Suasana Aula B3 Fakultas Ushuluddin dan Filsafat UIN Sunan Ampel tampak lebih hidup dari biasanya. Puluhan mahasiswa dari berbagai semester Program Studi Agama-Agama berkumpul mengikuti talk show bertema “Dari Konflik ke Harmoni”, yang diadakan oleh Himpunan Mahasiswa Program Studi Agama-Agama (HMP SAA). Acara ini menjadi wadah refleksi bersama mengenai pentingnya dialog antaragama dalam membangun masyarakat yang damai dan toleran.
Talk show yang dimoderatori oleh Tazkiyya Zuyin Naila ini menghadirkan Moh. Aan Anshori, S.H., M.H., seorang aktivis dialog antaragama yang juga menjabat sebagai Koordinator Jaringan Intelektual Antaragama dan Dialog (JIAD) Jawa Timur. Kehadirannya membawa nuansa inspiratif, sekaligus membuka cakrawala berpikir peserta mengenai pentingnya komunikasi lintas iman, tidak hanya sebagai konsep ideal, tetapi sebagai kebutuhan nyata dalam masyarakat multikultural seperti Indonesia.
Dalam paparannya, Aan Anshori menekankan bahwa dialog antaragama bukanlah sekadar pertemuan seremonial, melainkan upaya tulus untuk memahami perbedaan dan menemukan titik temu dalam kehidupan bersama.

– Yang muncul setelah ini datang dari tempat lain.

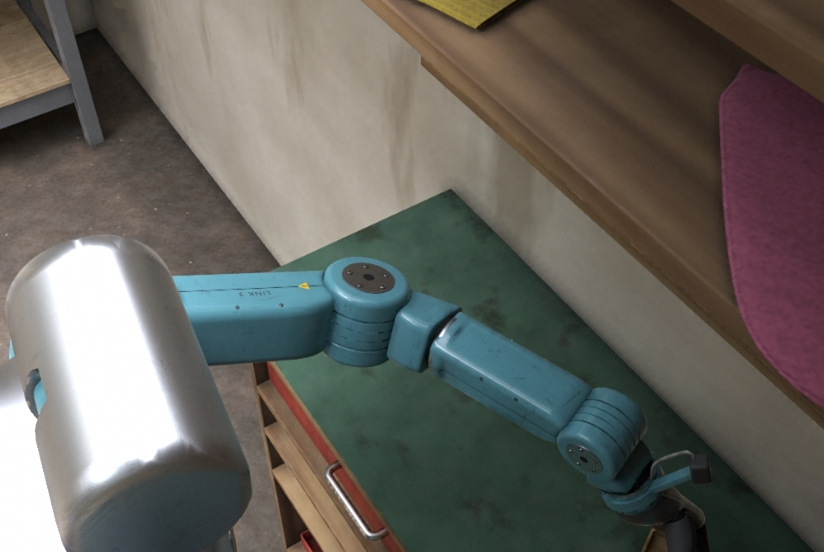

Ia menyebutkan bahwa sikap intoleran sering kali lahir dari dua hal: bias kognitif dan budaya negatif yang diwariskan tanpa disadari. Oleh karena itu, menurutnya, penting bagi generasi muda untuk melatih keterbukaan berpikir dan aktif menyuarakan toleransi, baik di ruang-ruang pendidikan maupun media sosial.
Aan juga membagikan beberapa pengalaman pribadinya dalam menjalankan misi dialog di berbagai wilayah, mulai dari Indonesia hingga luar negeri. Ia mengangkat contoh-contoh model dialog komunitas di Eropa, program perdamaian di Timur Tengah, serta gerakan sosial berbasis agama di Amerika Latin. Semua kisah itu memberi gambaran bahwa dialog, jika dilakukan secara jujur dan inklusif, mampu mengubah konflik menjadi jembatan menuju harmoni.

Sharing Session Talkshow. (Sumber: Dokumentasi Primadi)
Salah satu hal menarik dari sesi ini adalah saat Aan mengingatkan kembali tentang bagaimana Nabi Muhammad SAW pernah membangun dasar kehidupan harmonis lewat Piagam Madinah, yang kala itu mampu menyatukan umat Yahudi, Nasrani, dan Muslim dalam satu komunitas. Pesan sejarah ini menjadi penguat bahwa nilai-nilai dialog dan toleransi sejatinya telah menjadi bagian dari tradisi keislaman sejak awal.
Antusiasme peserta semakin terasa saat sesi tanya jawab dibuka. Mahasiswa aktif mengajukan pertanyaan seputar isu-isu global seperti konflik sosial, keadilan gender, hingga ketimpangan sosial, semua dalam bingkai pentingnya dialog lintas agama. Suasana diskusi pun berlangsung hangat dan penuh semangat.
Arya, mahasiswa semester dua yang juga menjadi ketua pelaksana acara, dalam sambutannya menyampaikan harapan besar dari terselenggaranya talk show ini. Ia berharap kegiatan semacam ini tidak berhenti pada diskusi semata, tetapi bisa berlanjut menjadi gerakan nyata dalam kehidupan kampus dan masyarakat luas. “Kami ingin menjadikan ini sebagai langkah awal dari banyak aksi nyata yang akan kami lakukan ke depan,” ujarnya penuh semangat.
Acara yang dimulai pukul 09.00 pagi ini ditutup dengan pesan reflektif bahwa menciptakan harmoni tidak bisa dilakukan oleh satu pihak saja. Dibutuhkan kolaborasi dari berbagai unsur – mulai dari pemerintah, akademisi, hingga masyarakat sipil. Peserta juga diajak untuk terlibat dalam program lanjutan seperti diskusi rutin dan kegiatan pengabdian masyarakat yang digagas oleh HMP SAA.
Dengan terselenggaranya acara ini, UIN Sunan Ampel sekali lagi menunjukkan komitmennya dalam merawat nilai-nilai inklusivitas dan perdamaian. Talk show “Dari Konflik ke Harmoni” bukan hanya memperkaya wawasan, tetapi juga menyalakan semangat mahasiswa untuk menjadi agen perdamaian di tengah masyarakat yang kian beragam. Sebuah langkah kecil, namun bermakna, menuju kehidupan yang lebih harmonis bagi semua.